About two weeks ago on a quick walk with a dog (in the middle of a work day) I saw another man smoking pipe in my hood. Unlike most walks, this time I did not smoke my pipe ( had to get back to my spreadsheets quickly after doggy business was done). I also did not really feel like stepping out of my way to bother another fellow pipe smoker, and was in a little bit of a hurry, so I only stared at him from a distance for half a minute or so, and continued on my way. However, that feeling of “I am not alone here” completely filled me inside. Finally, I saw someone who appreciated this diappearing practice. After all, meeting another pipe smoker in the city (Greater Toronto Area) is an extremely rare event in my experience (never happened to me ever before). I knew, though, that eventually, if he was local, I would run into him again, at some point in time. That happened about a week later (last week), on one of the evenings as I was taking Alfa (our Belgian malinois) for her night walk, I saw that same guy giving a charing light to his pipe across the street. The streets were empty, but he was right on my usual path; we walk there with the dog almost every night. So I crossed and greeted him by raising my pipe and saying “Its so rare to see another pipe smoker!” He mumbled something undistinguishable and not in a friendly tone as he was trying to lite the pipe. Immediately it became clear to me that he was not as excited about seeing
another pipe smoker as I was. I wished him happy lunting and off we went.
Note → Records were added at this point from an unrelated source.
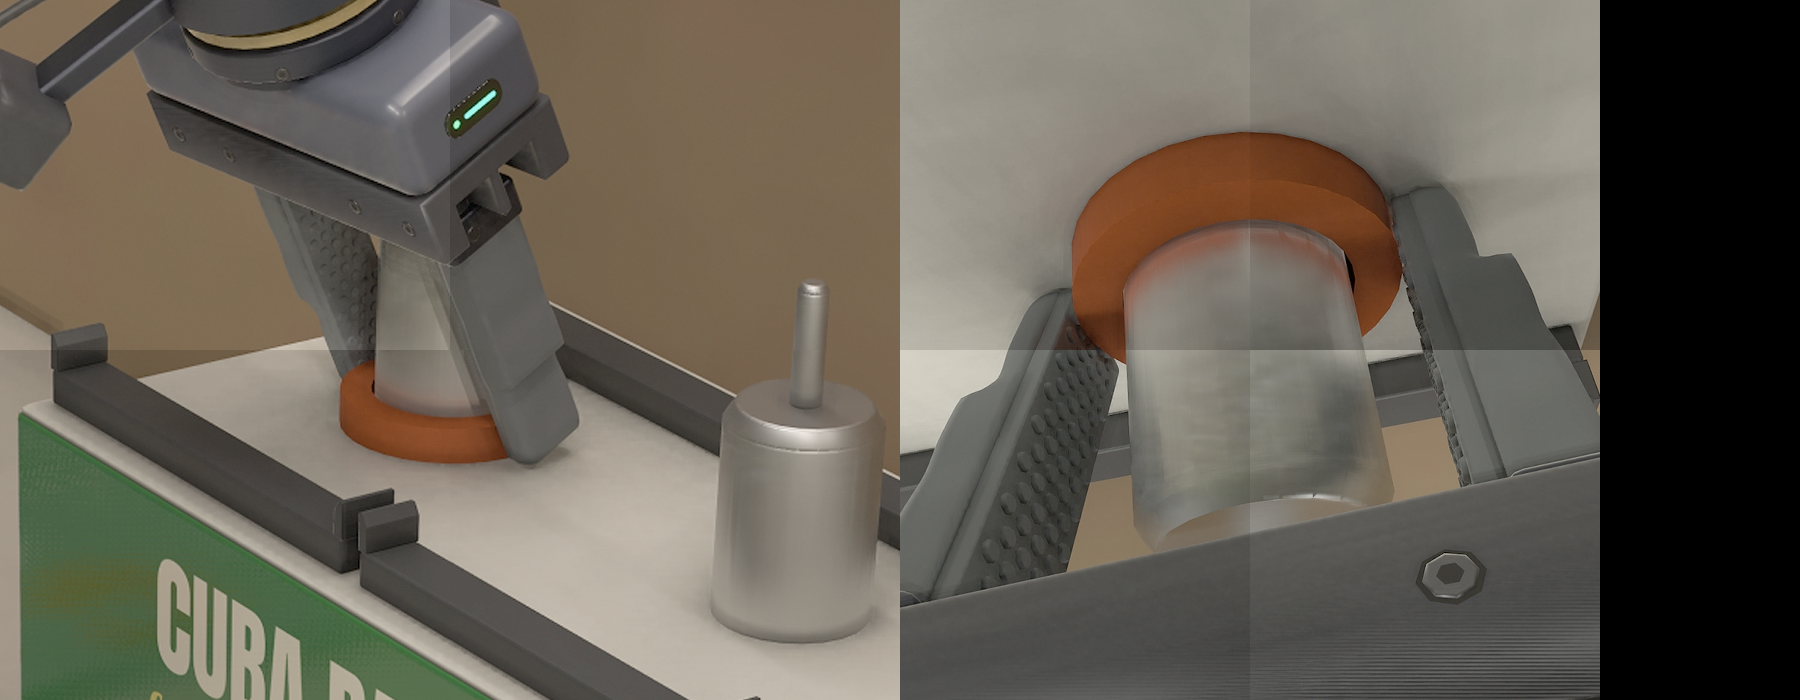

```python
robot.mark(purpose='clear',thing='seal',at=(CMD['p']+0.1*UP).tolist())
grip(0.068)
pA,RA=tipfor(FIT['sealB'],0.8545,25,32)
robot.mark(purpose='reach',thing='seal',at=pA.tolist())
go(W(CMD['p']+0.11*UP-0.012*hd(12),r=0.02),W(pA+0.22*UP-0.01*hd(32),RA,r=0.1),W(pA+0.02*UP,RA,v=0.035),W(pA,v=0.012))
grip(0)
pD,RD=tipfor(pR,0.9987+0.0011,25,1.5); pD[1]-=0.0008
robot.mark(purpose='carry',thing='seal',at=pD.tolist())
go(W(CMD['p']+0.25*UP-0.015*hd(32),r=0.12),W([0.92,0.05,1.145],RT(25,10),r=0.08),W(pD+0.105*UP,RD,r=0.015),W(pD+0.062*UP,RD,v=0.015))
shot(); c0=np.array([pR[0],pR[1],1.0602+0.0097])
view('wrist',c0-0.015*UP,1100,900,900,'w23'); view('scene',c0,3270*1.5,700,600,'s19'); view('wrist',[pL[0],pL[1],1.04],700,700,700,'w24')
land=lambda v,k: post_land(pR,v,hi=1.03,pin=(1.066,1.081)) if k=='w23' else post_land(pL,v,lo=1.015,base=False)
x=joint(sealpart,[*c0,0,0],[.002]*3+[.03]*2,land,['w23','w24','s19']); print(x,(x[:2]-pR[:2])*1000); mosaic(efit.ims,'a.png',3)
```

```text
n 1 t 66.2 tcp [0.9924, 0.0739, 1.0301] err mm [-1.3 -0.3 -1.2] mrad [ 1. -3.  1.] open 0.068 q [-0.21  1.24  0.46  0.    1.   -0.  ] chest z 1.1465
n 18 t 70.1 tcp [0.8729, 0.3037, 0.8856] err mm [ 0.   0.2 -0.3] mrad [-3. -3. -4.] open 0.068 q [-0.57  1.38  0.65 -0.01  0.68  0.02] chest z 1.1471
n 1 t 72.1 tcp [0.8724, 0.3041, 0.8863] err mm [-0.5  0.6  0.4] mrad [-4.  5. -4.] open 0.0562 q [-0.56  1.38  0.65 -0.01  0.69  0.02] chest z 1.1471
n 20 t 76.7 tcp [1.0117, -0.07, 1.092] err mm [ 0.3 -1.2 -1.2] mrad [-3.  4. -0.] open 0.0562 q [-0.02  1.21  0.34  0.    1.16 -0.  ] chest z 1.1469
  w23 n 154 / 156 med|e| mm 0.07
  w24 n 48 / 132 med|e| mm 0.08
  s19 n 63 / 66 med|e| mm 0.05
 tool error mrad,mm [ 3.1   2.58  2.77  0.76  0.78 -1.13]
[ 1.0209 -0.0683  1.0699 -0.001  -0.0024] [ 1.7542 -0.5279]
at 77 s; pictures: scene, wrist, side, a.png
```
Oh, well! Now, that I read the common attitudes and suggested etiquette
rules, I think I understand why he seemed to be so grumpy in his response.
But, frankly, whatever! I just was excited about such a rare encounter and wanted to be friendly...
I often smoke pipe when I walk my dog, and walking a dog makes interaction with by passers or other dog owners inevitable since many people own dogs in our neighbourhood. Hence, being not social (or anti-social) while I smoke my pipe on a dog-walk is typically not an option, unless its a late hour and the streets are empty. I would prefer to not talk to others while I smoke, but people wanting to pet the dog or interactions with other dogs, make it impossible. Together, though, a pipe in the teeth and earbuds in the ears often help but even this combo does not always deter others from starting a conversation with me. Oh well, being an asshole and just ignoring people is not a choice I want to make. So, this whole etiquette thing is subject to the social context, big time. As it has already been suggested here, I neither expect others to know my personal preferences for interaction , nor I expect them to know the etiquette of the pipe smoking “brotherhood”, especially if all they know about it is that their grandpa used to do that.
Sometimes its nice to have rules but sometimes it is just as nice to say, f*** the rules, I do what works!